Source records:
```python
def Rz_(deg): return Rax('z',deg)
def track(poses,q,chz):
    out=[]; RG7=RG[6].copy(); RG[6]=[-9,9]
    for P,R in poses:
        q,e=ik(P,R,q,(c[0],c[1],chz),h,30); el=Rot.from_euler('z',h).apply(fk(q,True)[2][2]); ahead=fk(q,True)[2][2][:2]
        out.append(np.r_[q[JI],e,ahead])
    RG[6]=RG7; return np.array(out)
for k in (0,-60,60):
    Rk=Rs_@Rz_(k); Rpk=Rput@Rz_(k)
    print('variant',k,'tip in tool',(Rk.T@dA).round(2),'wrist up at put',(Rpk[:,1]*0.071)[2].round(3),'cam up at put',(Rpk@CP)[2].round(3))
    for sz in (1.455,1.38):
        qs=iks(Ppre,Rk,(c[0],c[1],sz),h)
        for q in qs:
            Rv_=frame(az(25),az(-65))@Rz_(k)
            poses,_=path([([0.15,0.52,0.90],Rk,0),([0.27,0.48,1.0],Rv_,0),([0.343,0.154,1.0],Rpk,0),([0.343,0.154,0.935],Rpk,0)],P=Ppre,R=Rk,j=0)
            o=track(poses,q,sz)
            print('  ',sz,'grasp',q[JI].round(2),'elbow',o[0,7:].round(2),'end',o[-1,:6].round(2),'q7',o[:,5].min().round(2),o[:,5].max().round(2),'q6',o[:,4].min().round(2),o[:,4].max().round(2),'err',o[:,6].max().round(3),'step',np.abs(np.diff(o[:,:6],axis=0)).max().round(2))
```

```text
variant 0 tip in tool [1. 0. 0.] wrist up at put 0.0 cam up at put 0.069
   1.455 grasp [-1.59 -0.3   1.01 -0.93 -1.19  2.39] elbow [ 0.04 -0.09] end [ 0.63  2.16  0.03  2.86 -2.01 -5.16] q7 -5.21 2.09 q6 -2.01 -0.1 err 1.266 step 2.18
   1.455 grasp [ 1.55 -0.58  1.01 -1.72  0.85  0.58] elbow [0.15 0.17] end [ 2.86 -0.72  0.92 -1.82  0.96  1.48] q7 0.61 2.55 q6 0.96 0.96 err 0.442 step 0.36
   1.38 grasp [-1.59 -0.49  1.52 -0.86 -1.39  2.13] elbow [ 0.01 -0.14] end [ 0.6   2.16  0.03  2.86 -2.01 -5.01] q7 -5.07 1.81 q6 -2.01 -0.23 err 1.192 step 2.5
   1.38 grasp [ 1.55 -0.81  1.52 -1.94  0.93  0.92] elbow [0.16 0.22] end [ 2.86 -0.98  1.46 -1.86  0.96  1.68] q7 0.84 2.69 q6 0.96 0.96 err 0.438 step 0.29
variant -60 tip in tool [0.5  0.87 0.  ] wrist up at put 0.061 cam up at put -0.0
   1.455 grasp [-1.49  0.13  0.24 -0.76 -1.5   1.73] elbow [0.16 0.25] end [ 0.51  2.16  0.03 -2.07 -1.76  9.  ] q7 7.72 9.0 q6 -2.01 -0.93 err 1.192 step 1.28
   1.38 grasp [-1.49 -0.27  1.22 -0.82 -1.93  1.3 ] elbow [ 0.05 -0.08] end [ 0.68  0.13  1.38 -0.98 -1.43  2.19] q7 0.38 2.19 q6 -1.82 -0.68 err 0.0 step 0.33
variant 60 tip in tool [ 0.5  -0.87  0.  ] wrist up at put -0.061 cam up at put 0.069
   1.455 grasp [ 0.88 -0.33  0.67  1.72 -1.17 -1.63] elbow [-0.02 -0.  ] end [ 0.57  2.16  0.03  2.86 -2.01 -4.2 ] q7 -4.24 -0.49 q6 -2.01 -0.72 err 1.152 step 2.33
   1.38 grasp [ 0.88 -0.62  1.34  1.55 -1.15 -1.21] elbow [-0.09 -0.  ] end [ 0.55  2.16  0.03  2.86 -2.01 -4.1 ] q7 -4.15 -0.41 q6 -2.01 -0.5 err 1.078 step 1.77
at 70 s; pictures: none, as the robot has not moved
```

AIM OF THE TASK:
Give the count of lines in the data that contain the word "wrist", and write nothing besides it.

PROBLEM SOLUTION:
4